We often begin as pagans engaging in a kind of play-activity. Play is the way that we human beings initiate ourselves into new realities. Play is how animals come to develop into adults. So as children, we come to play at faith. We begin, and our faith is little more than that suspension of disbelief that characterizes theatre-goers, and allows them to enjoy themselves for the duration of the show. But the suspension of disbelief is not something that can last for long unless that confidence begins to take root. And that's what we need to do. We need to get to the point where these names, these holy names that we have begun to use but barely understand --- we barely understand what these names -- Odin, Frigga, Thor --- we barely understand what they mean, for we are children reciting magical formulas that we don't comprehend --- and ground them in existential depth that undergirds our realism and the orientation of our activity. But the more that they take root, and the more confidence that we're willing to put into them, the way that we would put confidence into a dollar bill we were given, and run with it, the more powerful the experiences and possibilities will become. When someone gives you a dollar bill for something you've given, how do you know you haven't just been stolen from?

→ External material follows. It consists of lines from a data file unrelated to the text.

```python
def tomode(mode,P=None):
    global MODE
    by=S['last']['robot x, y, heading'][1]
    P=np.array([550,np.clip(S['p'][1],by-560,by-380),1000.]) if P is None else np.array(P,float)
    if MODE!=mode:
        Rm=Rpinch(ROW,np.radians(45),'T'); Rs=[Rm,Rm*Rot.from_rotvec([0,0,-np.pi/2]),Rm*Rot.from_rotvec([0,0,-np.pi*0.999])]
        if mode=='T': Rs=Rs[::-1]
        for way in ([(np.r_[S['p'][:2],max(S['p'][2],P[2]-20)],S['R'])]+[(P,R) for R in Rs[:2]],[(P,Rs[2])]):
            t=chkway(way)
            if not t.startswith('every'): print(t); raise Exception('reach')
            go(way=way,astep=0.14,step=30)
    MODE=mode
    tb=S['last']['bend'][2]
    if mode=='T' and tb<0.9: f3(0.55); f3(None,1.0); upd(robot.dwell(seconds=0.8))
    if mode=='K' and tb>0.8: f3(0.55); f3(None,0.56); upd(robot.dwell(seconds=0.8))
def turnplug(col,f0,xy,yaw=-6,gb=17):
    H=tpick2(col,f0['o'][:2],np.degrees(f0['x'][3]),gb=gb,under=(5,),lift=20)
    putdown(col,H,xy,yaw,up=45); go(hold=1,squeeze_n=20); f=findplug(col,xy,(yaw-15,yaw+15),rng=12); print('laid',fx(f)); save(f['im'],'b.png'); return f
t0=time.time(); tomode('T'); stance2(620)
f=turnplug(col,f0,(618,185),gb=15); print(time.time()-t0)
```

If you took a completely 'atheistic' attitude towards money, you just gave something away. You're not going to get anything in return for it. You just got a piece of paper. But every day, even when we doubt the monetary system, even when we're having questions about it, even when people are telling us that inflation is going up, despite all that, until the point that people actually are taking wheelbarrows full of paper bills to the banks, every day we're acting on it. Can you act on your faith in the Gods with that kind of conviction?

Can we get to the point where we can see that it was our orientation that was out of touch with reality? The orientation that we thought was realistic. The "realistic" orientation that stands in the way of our confidence in the spiritual reality about us. It was our thought that the Earth was not alive that has been at the root of so many of our problems. It was the lack of faith that spirit permeates this world that has allowed us to devoid it of the intelligence with which we could enhance our rationality! That shamanism and analysis don't have to be at loggerheads! They can work together. If we will invest faith, find the roots of faith, then faith will no longer be contrafactual. It will instead be rooting into the ground and searching and seeking the deeper roots of reality, the deeper realities, and we will no longer be attacking symptoms! Realism will no longer be a matter of looking at symptoms, but a matter of going for the roots of things. This is radical faith, radical because the word "radical" means to go to the radix, to the roots. That's where faith becomes powerful, and it is absolulutely a part of our heathen sensibility.